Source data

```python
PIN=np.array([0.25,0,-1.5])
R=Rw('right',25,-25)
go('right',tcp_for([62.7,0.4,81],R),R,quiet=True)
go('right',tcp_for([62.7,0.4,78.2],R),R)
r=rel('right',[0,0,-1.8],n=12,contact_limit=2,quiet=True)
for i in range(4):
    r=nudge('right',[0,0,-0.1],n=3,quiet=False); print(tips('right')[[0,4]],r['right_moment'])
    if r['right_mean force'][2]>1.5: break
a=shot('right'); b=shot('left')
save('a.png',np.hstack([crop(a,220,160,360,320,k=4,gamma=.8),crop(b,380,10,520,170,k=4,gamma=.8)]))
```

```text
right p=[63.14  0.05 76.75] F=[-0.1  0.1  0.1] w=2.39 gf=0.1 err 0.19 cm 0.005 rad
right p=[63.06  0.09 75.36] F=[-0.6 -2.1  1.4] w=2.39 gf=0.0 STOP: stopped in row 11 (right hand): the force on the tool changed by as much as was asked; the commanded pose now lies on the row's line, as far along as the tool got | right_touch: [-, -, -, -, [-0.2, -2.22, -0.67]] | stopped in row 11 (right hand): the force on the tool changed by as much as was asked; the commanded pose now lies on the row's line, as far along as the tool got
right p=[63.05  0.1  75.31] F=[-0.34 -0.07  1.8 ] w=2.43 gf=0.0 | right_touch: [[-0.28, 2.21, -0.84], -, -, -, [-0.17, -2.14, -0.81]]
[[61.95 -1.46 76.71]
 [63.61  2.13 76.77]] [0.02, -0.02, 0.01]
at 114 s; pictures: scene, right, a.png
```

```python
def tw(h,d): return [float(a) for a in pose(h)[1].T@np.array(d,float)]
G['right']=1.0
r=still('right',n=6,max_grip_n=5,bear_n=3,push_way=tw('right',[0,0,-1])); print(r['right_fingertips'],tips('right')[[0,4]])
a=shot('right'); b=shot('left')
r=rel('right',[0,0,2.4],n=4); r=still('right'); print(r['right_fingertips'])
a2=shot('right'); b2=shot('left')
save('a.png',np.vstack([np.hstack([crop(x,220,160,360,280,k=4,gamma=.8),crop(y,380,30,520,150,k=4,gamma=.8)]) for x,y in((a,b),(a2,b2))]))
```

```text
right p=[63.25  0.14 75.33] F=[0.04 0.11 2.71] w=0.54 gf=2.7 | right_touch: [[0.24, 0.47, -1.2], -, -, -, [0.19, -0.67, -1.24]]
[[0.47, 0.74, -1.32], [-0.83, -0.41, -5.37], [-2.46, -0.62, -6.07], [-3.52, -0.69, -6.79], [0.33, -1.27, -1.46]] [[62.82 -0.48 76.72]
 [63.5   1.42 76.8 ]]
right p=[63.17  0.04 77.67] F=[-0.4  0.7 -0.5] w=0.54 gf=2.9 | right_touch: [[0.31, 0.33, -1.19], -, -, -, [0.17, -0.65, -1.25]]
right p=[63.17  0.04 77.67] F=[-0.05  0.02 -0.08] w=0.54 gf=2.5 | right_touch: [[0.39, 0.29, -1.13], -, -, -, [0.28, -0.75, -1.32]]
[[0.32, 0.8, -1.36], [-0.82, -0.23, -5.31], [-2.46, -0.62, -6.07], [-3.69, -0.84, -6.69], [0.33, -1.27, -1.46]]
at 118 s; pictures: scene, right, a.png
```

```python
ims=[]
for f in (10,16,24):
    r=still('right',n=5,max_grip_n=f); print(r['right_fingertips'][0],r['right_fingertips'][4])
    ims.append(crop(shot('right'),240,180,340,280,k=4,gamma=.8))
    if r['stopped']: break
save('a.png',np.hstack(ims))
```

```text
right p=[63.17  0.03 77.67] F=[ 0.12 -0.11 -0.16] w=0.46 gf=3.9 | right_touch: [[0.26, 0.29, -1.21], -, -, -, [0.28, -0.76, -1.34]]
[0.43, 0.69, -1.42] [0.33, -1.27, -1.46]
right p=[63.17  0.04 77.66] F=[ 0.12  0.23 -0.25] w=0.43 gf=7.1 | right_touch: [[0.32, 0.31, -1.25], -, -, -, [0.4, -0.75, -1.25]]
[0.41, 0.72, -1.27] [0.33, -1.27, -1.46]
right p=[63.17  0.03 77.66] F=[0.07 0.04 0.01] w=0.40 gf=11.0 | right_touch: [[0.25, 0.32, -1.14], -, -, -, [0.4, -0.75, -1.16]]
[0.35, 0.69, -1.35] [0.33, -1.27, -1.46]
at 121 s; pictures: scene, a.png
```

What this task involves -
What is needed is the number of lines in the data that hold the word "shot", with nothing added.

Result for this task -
4